We’re going to talk about keeping things simple. Less is more. We’ve heard that, but somehow we make things more complex than they need to be. Scott Friesen is here with us. He is a simple specialist and he helps people from all over the world to improve their productivity. His time management techniques have benefited thousands of individuals and organizations alike. Managing email overload, never-ending to-do list, and nowadays’ technological distractions are among Scott’s specialties and favorites. His experience in the technology industry has led him to be one of the foremost authorities on productivity application. Through speeches, courses and workshops, Scott provides powerful tools for those who want more out of their day. He’s dedicated his life to helping others to focus on what’s important and to do it with less stress. That is key because he says, “Being too busy isn’t productive.” Scott, welcome to the show.
Thank you, Penny. I’m so glad to be here.
You have this brand, Simpletivity. What’s the drive for you around keeping it simple?
In my experience, both in my own professional life but also with observing others and helping thousands of other professionals, I have found that in order for us to work in our productive best, it is important that we keep things simple. I know that we’ve heard phrases like, “Less is more,” for such a long time. In this day and age, with so many distractions and technology interruptions, it’s more important than ever. Something that you may hear me say at a conference or in one of my workshops is, “The easiest thing that you and I can do is to make something more complicated than it needs to be.” It’s simple. It’s easy to add one more suggestion, one more idea, one more thing to that to-do list and one more thing to our schedule. As a result, we tend to rob ourselves of our ability to work at our productive best. As the name Simpletivity suggests, my goal is to help people focus on what’s most important. That way, they can accomplish their goals and dreams, do what they want to accomplish within their careers, and enjoy less stress at the same time.
Set hard limits Share on X Isn’t there a personal story behind it?
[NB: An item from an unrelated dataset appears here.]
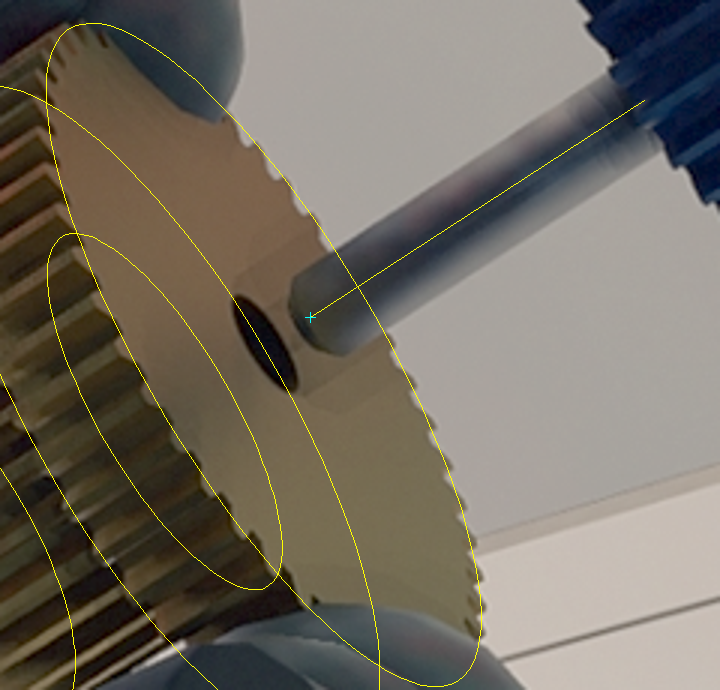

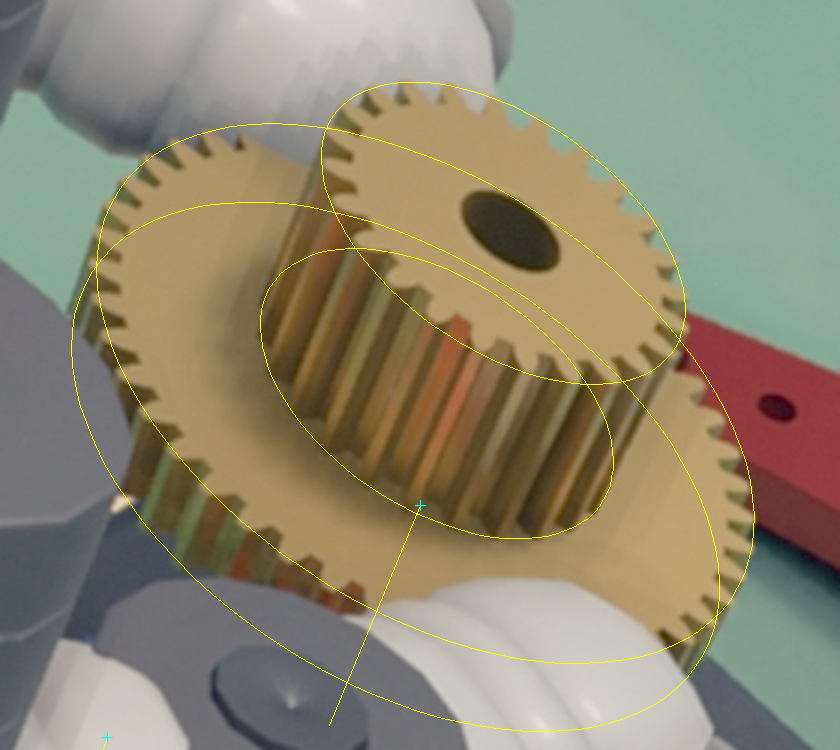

Were you crazy, complex, and lost something important in your life? Everybody has got a drive to why it becomes something important to them. I’m wondering if you’ll dig deeper for us.
I think one of the big a-ha moments for me was when I myself was working on a somewhat traditional corporate environment. For a number of years, I worked for a software technology company. Roughly 4,000 employees around the globe and myself were working in an office of a few hundred. What I found is that whenever I would ask someone, “How is it going? How is your day going? How is your week going?” it would seem time again that the immediate response was, “I’m so busy, Scott.” It didn’t matter who I spoke to or what level they were in the organization. It didn’t matter if they appeared relatively happy from the exterior and from their outside appearance, it’s always, “I’m busy.” I took that to heart. I’ve gone bouts where I’ve been swamped with my workload, commitment and so forth. I said to myself, “There’s got to be a better way to live this life, particularly within our professional careers than feeling swamped and being busy all of the time.”
That’s what I took on the title of Busyness Killer. If you need to see a business card, I’d be happy to prove it to you. That’s the title that I’ve chosen for myself. I made it my goal to relinquish the world of all of this business. At the same time, I want to clarify that there’s a difference between being productive and being busy. We say to ourselves that we’re having a productive day because we’re feeling swamped. There’s a big difference between those two things. You could be a busy individual and still not get those important things done. I hope to clarify that as a part of my messaging and my teaching.
We all get there. We’re all human. When I’m focused on helping others with productivity, I still have my challenges. My favorite thing to do is to step back and de-commit. That means to simplify things. I’m like, “I’ve committed too much. I get to correct that and I get to simplify things.” My greatest mentor was all about keeping things simple. It created many a-ha moments for me to step out of the complexity and into simplicity. I know that you’re big into technology. Does technology make things simple for us?
In order for us to work in our productive best, it is important that we keep things simple. Share on X It can. It depends on how you engage with that technology. Some of the things that I think most of us are facing is number one, there are many options out there. There are many different tools and apps. You have friends, colleagues, and people that you trust who are constantly telling you, “You’ve got to check this out, download this, or install that.” We can often get tempted by all of this amazing technology. Don’t get me wrong, a lot of it is good. One of the problems that many professionals face is they start jumping from one thing to the next. Maybe there’s a little bit of a fear of commitment to staying with something for too long because we see the next flashy thing. The exciting thing that works with our device and is built for our industry and that type of thing.
I don’t know that it’s our lack of commitment. Maybe impatience means a lack of commitment. If we’re not getting immediate satisfaction or not getting results fast, whether it’s a diet or a piece of technology, we decide it doesn’t work. We’re not good at consistency. We want that instant payout.
Another thing that affects us is that sometimes we are tempted or drawn to the flashy feature that we don’t need. It’s about stepping back and getting that higher-level view, “Is this going to help me? Is it going to help my business? Is it going to help my communication?” Sometimes we start plugging in things or installing things that are overcomplicating our world. My background is in software development and managing the life cycle of software products. I always found it amazing how some of these large organizations like governments, states, universities are taking a long time to go through a number of different applications and that RFP process. Even after all of this research, demonstration, and testing that they’ve done once they’ve selected a product, as soon as they had signed on the dotted line, they wanted all these changes, too. They want everything else. We’re like, “We’ve gone to a year-and-a-half of addressing your needs, what you wanted and how we can solve that.” There’s always something more. That’s a separate conversation in this world of more. Focus more on the core needs of what you want out of that tool, what’s going to help you and making sure you can fulfill it on time.
What technologies do you feel are simple to use? Some of them have a learning curve. It takes a while to implement it and hard to stay consistently using it. What are some of the top technologies that you think are simple to use, simple to implement, and are getting simple results?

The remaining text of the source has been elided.